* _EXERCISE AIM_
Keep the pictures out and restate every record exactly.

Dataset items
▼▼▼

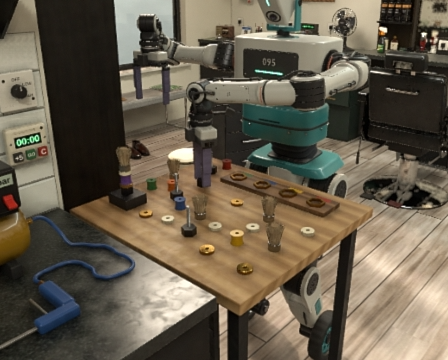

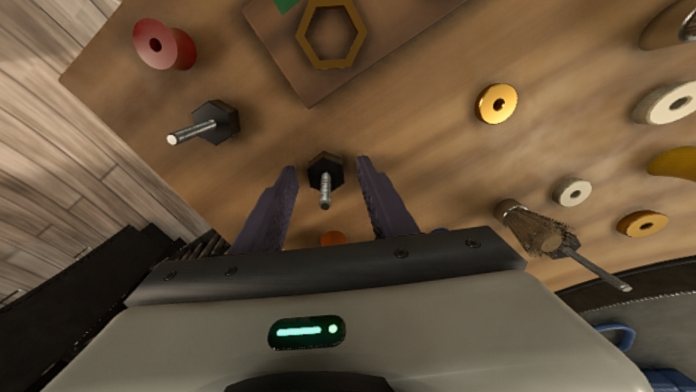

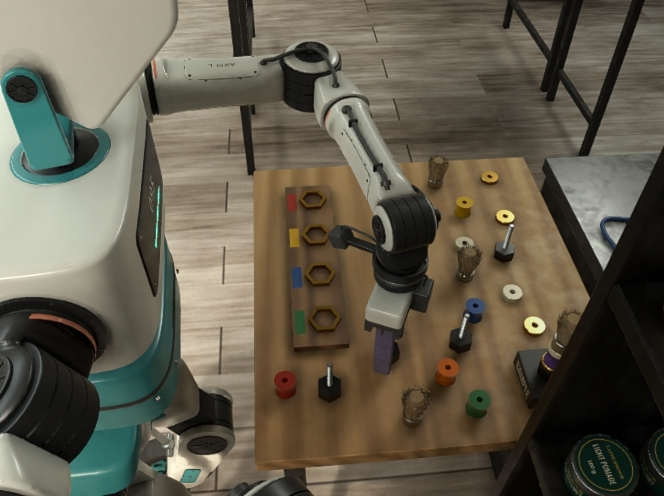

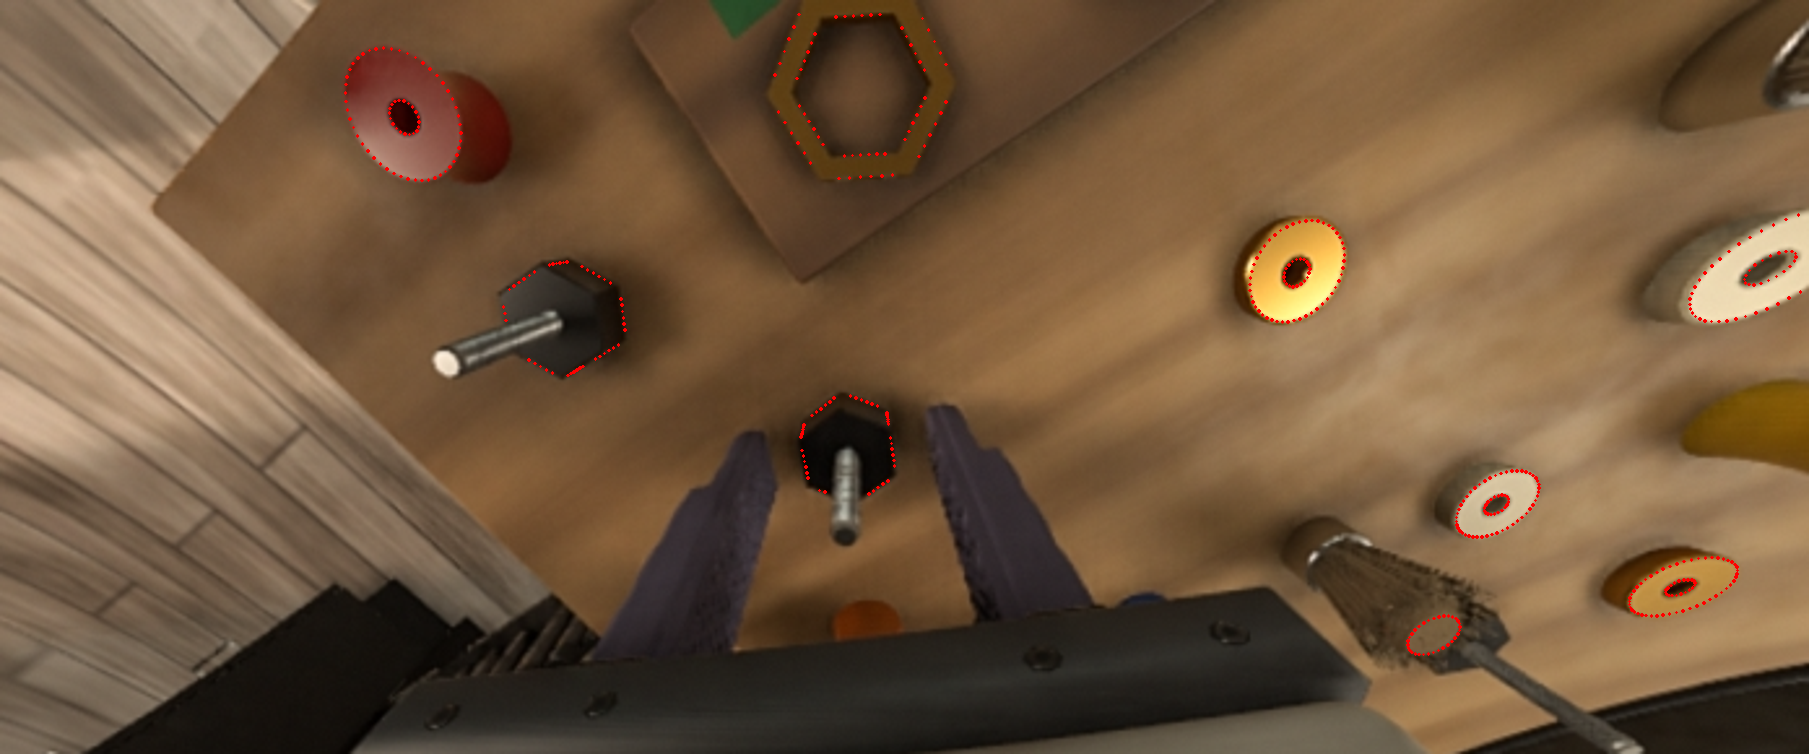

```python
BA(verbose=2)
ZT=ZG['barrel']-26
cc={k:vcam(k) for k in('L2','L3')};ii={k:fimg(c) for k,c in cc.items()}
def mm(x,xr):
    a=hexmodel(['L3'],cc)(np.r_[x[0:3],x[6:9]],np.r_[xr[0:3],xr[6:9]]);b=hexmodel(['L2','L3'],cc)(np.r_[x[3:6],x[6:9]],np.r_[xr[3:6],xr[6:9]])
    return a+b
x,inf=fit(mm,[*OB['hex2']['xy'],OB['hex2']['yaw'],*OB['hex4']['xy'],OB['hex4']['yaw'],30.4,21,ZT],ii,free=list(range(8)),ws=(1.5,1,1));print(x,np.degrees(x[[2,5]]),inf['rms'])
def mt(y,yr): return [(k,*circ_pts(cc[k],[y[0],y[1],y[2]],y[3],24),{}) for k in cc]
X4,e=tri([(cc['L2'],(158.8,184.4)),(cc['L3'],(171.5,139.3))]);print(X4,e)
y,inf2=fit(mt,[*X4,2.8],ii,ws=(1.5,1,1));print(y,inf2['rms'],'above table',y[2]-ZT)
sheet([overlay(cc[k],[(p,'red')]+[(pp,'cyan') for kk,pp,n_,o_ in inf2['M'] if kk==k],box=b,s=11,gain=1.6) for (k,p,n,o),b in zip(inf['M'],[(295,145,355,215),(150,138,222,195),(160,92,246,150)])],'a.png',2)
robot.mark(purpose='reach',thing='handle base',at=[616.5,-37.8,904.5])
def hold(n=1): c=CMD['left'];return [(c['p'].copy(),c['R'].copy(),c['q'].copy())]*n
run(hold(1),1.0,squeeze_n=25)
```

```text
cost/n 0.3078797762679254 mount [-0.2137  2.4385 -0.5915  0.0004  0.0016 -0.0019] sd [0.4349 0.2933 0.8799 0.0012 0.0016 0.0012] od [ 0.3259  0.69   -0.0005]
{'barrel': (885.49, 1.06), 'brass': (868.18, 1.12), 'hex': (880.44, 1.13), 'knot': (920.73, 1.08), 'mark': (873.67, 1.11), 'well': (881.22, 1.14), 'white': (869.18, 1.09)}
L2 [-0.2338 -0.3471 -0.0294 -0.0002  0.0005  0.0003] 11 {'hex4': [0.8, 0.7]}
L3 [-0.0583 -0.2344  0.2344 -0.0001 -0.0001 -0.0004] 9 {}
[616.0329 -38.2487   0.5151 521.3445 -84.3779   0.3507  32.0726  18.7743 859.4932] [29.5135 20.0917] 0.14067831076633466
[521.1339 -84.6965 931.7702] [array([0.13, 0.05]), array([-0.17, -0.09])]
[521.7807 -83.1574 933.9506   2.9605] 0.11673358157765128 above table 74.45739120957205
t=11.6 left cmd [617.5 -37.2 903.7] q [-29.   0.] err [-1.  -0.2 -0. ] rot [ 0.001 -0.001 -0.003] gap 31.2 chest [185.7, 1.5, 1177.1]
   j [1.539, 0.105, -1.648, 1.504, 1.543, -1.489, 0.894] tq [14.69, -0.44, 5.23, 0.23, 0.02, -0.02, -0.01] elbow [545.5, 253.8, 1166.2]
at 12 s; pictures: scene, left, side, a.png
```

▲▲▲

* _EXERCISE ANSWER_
```python
BA(verbose=2)
ZT=ZG['barrel']-26
cc={k:vcam(k) for k in('L2','L3')};ii={k:fimg(c) for k,c in cc.items()}
def mm(x,xr):
    a=hexmodel(['L3'],cc)(np.r_[x[0:3],x[6:9]],np.r_[xr[0:3],xr[6:9]]);b=hexmodel(['L2','L3'],cc)(np.r_[x[3:6],x[6:9]],np.r_[xr[3:6],xr[6:9]])
    return a+b
x,inf=fit(mm,[*OB['hex2']['xy'],OB['hex2']['yaw'],*OB['hex4']['xy'],OB['hex4']['yaw'],30.4,21,ZT],ii,free=list(range(8)),ws=(1.5,1,1));print(x,np.degrees(x[[2,5]]),inf['rms'])
def mt(y,yr): return [(k,*circ_pts(cc[k],[y[0],y[1],y[2]],y[3],24),{}) for k in cc]
X4,e=tri([(cc['L2'],(158.8,184.4)),(cc['L3'],(171.5,139.3))]);print(X4,e)
y,inf2=fit(mt,[*X4,2.8],ii,ws=(1.5,1,1));print(y,inf2['rms'],'above table',y[2]-ZT)
sheet([overlay(cc[k],[(p,'red')]+[(pp,'cyan') for kk,pp,n_,o_ in inf2['M'] if kk==k],box=b,s=11,gain=1.6) for (k,p,n,o),b in zip(inf['M'],[(295,145,355,215),(150,138,222,195),(160,92,246,150)])],'a.png',2)
robot.mark(purpose='reach',thing='handle base',at=[616.5,-37.8,904.5])
def hold(n=1): c=CMD['left'];return [(c['p'].copy(),c['R'].copy(),c['q'].copy())]*n
run(hold(1),1.0,squeeze_n=25)
```

```text
cost/n 0.3078797762679254 mount [-0.2137  2.4385 -0.5915  0.0004  0.0016 -0.0019] sd [0.4349 0.2933 0.8799 0.0012 0.0016 0.0012] od [ 0.3259  0.69   -0.0005]
{'barrel': (885.49, 1.06), 'brass': (868.18, 1.12), 'hex': (880.44, 1.13), 'knot': (920.73, 1.08), 'mark': (873.67, 1.11), 'well': (881.22, 1.14), 'white': (869.18, 1.09)}
L2 [-0.2338 -0.3471 -0.0294 -0.0002  0.0005  0.0003] 11 {'hex4': [0.8, 0.7]}
L3 [-0.0583 -0.2344  0.2344 -0.0001 -0.0001 -0.0004] 9 {}
[616.0329 -38.2487   0.5151 521.3445 -84.3779   0.3507  32.0726  18.7743 859.4932] [29.5135 20.0917] 0.14067831076633466
[521.1339 -84.6965 931.7702] [array([0.13, 0.05]), array([-0.17, -0.09])]
[521.7807 -83.1574 933.9506   2.9605] 0.11673358157765128 above table 74.45739120957205
t=11.6 left cmd [617.5 -37.2 903.7] q [-29.   0.] err [-1.  -0.2 -0. ] rot [ 0.001 -0.001 -0.003] gap 31.2 chest [185.7, 1.5, 1177.1]
   j [1.539, 0.105, -1.648, 1.504, 1.543, -1.489, 0.894] tq [14.69, -0.44, 5.23, 0.23, 0.02, -0.02, -0.01] elbow [545.5, 253.8, 1166.2]
at 12 s; pictures: scene, left, side, a.png
```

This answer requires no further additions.